House of Hunger
- Author: Alexis Henderson
- Language: English
- Genre: Horror
- Published: 27 Sep 2022
- Publisher: Ace Books
- Pages: 304
- ISBN: 9780593438466

= House of Hunger (Henderson novel) =

2022 horror novel by Alexis Henderson

House of Hunger is a 2022 horror novel by Alexis Henderson. It is the author's second novel. The story is set in a world where nobles feed on the blood of their servants. The plot follows the life of Marion as she becomes a bloodmaid in the titular House of Hunger.

==Plot==

In the far North, wealthy nobles drink the blood of their servants, known as bloodmaids. Marion, a house cleaner working in the city of Prane, sees an ad for the position of bloodmaid in a local paper. She applies and is accepted to serve in the House of Hunger, a noble house led by Countess Lisavet Bathory. Lisavet suffers from a hereditary illness known as the Hunger. The illness requires her to drink the blood of healthy young women in order to survive. Before leaving Prane, Marion fights with her brother about accepting the position. She pushes him into the fireplace, accidentally fracturing his skull and killing him.

Marion signs a contract to become indentured to the House of Hunger; at the conclusion of her service, she will receive a large pension. Marion and Cecilia, the First Bloodmaid, squabble for power and Lisavet's favor. Lisavet announces that Marion will become the First Bloodmaid instead of Cecilia. Cecilia attacks Marion and is banished from the House. Lisavet states she has been sent to a sanatorium to recuperate; the other bloodmaids may write to her, but they cannot visit. Marion becomes Lisavet's lover.
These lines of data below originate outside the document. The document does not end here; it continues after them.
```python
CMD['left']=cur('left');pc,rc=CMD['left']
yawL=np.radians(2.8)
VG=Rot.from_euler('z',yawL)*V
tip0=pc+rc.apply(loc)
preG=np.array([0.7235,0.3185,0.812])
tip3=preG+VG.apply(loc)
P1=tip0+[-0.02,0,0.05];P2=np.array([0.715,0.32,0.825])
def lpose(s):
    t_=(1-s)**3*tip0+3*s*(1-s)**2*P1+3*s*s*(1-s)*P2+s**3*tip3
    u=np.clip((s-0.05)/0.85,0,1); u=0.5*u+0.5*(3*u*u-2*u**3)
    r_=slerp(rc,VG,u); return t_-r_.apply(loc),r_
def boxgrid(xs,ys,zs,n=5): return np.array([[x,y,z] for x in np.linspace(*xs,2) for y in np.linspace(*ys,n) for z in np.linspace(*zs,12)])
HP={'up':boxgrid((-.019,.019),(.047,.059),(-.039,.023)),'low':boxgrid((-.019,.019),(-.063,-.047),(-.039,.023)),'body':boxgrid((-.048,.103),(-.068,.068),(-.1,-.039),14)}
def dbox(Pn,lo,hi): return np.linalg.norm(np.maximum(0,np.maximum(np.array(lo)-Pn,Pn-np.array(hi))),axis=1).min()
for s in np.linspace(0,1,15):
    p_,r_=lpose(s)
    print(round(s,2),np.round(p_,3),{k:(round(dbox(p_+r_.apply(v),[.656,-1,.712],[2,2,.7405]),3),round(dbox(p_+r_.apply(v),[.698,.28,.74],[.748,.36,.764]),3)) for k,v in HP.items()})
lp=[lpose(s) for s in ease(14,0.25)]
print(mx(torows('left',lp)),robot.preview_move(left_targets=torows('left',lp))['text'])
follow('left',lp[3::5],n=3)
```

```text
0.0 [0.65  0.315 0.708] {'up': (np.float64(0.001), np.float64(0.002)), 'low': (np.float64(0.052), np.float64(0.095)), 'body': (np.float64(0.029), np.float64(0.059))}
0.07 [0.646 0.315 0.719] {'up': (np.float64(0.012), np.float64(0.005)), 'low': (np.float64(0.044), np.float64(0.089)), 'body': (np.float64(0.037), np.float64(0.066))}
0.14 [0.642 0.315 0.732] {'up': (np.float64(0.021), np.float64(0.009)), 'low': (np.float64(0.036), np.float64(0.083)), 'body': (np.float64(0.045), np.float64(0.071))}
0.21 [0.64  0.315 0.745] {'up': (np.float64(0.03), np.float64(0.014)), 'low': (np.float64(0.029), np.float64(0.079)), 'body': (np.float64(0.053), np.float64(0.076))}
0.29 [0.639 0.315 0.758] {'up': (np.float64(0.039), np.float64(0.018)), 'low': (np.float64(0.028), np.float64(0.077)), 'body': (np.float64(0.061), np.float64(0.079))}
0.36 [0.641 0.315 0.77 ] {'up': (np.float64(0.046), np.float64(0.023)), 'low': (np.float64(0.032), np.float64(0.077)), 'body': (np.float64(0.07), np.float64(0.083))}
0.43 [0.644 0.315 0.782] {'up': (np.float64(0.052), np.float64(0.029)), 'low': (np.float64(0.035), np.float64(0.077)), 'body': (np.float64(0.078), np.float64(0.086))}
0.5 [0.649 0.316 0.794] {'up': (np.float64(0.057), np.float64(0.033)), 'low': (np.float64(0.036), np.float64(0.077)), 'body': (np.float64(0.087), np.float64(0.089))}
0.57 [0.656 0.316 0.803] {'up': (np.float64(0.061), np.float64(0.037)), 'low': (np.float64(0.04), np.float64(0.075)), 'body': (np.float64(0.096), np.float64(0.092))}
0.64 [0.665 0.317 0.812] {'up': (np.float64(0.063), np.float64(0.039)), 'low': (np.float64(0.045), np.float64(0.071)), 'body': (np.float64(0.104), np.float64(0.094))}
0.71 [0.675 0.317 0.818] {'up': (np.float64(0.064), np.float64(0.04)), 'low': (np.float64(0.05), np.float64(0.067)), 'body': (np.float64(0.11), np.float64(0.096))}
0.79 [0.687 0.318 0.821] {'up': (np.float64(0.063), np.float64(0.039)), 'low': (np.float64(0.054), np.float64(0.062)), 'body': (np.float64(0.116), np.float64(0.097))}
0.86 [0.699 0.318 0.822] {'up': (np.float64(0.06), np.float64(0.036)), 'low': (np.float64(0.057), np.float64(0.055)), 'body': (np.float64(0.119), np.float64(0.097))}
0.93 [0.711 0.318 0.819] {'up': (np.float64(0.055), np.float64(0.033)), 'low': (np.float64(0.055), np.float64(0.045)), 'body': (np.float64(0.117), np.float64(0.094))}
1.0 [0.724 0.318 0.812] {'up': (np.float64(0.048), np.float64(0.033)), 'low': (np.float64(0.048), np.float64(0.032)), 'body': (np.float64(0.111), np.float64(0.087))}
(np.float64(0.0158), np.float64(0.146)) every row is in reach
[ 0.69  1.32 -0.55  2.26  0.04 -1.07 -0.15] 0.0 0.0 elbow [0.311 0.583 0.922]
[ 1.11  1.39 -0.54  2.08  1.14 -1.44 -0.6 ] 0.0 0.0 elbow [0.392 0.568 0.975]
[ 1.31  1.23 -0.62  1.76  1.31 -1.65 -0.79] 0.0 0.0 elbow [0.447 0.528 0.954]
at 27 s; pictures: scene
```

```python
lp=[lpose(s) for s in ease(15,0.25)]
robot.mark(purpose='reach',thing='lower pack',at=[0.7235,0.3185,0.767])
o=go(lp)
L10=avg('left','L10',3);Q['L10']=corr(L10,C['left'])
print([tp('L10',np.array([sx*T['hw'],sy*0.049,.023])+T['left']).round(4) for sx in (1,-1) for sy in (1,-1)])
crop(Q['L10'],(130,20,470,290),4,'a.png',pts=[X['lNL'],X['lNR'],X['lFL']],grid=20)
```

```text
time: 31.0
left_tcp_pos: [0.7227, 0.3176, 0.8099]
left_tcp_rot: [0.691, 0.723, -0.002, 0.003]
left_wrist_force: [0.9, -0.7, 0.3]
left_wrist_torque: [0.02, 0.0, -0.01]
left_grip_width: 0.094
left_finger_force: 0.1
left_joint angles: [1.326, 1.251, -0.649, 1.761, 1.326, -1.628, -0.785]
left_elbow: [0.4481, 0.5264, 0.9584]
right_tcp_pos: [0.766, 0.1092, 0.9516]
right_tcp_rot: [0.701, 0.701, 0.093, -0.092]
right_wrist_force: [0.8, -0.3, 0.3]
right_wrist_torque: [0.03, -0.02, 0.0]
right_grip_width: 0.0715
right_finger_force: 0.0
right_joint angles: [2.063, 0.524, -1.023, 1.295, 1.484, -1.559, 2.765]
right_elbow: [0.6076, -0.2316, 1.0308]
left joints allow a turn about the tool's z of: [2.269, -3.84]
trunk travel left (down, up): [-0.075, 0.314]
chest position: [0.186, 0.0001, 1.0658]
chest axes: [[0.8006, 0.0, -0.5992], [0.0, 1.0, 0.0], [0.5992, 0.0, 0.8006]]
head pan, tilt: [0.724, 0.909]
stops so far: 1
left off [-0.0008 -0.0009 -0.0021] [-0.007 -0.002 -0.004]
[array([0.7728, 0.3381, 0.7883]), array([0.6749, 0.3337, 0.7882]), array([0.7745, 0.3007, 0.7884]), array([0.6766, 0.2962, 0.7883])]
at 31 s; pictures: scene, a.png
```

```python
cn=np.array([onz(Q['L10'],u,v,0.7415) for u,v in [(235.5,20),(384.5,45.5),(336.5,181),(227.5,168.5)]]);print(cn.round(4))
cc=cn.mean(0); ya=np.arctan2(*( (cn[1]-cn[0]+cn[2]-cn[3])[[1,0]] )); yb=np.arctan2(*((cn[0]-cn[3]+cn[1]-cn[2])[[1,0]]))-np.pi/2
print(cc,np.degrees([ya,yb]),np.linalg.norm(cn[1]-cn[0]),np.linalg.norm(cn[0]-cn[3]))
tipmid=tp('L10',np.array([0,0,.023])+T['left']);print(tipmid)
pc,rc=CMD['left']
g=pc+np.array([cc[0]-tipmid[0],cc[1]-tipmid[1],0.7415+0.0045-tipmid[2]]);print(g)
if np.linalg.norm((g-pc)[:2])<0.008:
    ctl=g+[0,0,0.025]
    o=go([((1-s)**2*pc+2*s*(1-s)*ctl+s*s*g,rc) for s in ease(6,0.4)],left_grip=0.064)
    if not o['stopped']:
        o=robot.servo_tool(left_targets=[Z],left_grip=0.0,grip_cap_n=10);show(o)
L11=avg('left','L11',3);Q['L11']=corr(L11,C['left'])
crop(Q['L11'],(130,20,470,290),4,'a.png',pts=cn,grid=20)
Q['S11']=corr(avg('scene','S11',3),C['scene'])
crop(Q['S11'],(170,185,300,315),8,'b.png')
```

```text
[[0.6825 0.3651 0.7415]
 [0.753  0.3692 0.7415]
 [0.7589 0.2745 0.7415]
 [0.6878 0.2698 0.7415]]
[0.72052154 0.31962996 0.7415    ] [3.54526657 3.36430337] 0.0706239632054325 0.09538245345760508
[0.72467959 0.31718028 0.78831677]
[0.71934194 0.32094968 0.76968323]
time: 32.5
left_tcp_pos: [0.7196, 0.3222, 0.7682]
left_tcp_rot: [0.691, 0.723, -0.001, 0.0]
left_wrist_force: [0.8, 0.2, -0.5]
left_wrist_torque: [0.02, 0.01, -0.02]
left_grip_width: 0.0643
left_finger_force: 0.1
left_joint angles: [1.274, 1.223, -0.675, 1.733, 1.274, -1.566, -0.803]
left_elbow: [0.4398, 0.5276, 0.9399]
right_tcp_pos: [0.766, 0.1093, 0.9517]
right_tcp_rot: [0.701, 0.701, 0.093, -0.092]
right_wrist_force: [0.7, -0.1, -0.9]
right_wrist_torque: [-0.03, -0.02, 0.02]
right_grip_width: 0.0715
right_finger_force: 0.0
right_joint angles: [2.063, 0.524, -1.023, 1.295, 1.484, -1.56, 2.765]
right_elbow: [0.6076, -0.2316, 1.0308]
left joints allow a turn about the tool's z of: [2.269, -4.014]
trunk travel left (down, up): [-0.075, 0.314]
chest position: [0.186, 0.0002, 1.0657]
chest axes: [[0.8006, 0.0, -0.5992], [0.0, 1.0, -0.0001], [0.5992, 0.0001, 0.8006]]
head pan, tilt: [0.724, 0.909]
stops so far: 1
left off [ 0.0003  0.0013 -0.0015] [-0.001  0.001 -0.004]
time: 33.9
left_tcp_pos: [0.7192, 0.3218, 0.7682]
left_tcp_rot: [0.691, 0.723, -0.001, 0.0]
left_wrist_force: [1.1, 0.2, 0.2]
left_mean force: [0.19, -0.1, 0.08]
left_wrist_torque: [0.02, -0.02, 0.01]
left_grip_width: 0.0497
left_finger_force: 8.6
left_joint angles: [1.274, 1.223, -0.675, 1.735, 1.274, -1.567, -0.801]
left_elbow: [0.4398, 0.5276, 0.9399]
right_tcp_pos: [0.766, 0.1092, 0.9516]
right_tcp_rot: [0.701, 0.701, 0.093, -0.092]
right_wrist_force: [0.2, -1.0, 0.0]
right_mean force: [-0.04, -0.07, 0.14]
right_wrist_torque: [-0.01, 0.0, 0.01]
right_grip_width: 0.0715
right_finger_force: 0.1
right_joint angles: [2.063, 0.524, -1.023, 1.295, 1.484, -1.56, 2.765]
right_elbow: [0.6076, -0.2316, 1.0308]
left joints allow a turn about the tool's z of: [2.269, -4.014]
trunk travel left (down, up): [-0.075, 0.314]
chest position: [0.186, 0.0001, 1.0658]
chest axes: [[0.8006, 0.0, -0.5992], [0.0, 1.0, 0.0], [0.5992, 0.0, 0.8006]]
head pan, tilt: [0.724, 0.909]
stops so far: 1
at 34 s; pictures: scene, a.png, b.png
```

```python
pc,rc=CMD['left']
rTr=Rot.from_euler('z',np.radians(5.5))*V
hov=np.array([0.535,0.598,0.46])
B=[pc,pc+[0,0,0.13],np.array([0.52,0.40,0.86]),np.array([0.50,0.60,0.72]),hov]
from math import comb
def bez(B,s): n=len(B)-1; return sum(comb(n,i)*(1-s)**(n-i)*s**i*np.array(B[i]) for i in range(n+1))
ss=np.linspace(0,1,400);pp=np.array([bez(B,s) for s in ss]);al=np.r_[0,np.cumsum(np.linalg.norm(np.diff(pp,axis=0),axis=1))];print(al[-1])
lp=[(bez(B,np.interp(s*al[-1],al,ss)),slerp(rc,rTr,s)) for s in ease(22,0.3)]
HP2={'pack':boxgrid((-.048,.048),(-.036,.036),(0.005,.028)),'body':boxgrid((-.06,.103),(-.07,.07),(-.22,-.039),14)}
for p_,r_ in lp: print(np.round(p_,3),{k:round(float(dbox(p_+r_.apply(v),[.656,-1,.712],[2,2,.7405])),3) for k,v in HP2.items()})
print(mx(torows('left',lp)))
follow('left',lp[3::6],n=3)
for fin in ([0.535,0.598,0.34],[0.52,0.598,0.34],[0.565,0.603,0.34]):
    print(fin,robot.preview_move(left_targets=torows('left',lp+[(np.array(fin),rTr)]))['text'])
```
Marion learns that all of the other bloodmaids' letters to Cecilia have never been sent, and that there is no record of any bloodmaid receiving a pension in their retirement. Marion discovers that Cecilia is being kept in a torture chamber under the manor. She watches from the shadows as Lisavet bites Cecilia and drinks her blood, stealing her life force and aging Cecilia into an elderly woman.

Marion makes a deal with Sir Ivor of the House of Fog. In exchange for money to escape, she will testify against Lisavet in court. Ivor is Lisavet's nearest relative, which would allow him to inherit the House of Hunger. Ivor betrays the plot to Lisavet. Lisavet kills him, then takes all of her bloodmaids to the torture chamber. Cecilia attacks Lisavet; she is killed, but the other bloodmaids escape. Lisavet chases Marion through the catacombs and into the mansion. Marion stabs Lisavet with a bleeding needle, killing her. Marion and the surviving bloodmaids use Ivor’s money to escape the North.

==Major themes==

A review in Paste Magazine points out that Lisavet's bloodmaids are generally from impoverished backgrounds, with limited sexual experiences that make them more susceptible to her advances. It is unclear if Lisavet actually cares for Marion; this question is intentionally ambiguous. The novel explores the concept of power dynamics within the relationship between Lisavet, as an employer, and her bloodmaids.

==Reception==

Publishers Weekly gave the novel a starred review, writing that Henderson is "one of horror’s best new voices" and calling the novel "compulsively readable". Writing for the New York Times, Danielle Trussoni called the novel "a pleasure to read", praising the "Dickensian plot and gorgeous Victorian steampunk setting." Trussoni compared the book positively to the works of Anne Rice. A review in Paste Magazine praised the novel for its unique twist on vampire stories and called the worldbuilding "the novel's standout element".

Writing for Tor.com, Alex Brown praised the way that queerness is treated as normal within the narrative, and that race does not seem to be a major factor of oppression. Brown praised the novel's conclusion, calling it a "killer sophomore novel". However, the same review stated that the novel's pacing dragged throughout the middle of the story. It also noted that the novel's tight focus on Marion was detrimental to the story due to the lack of worldbuilding regarding the other Houses.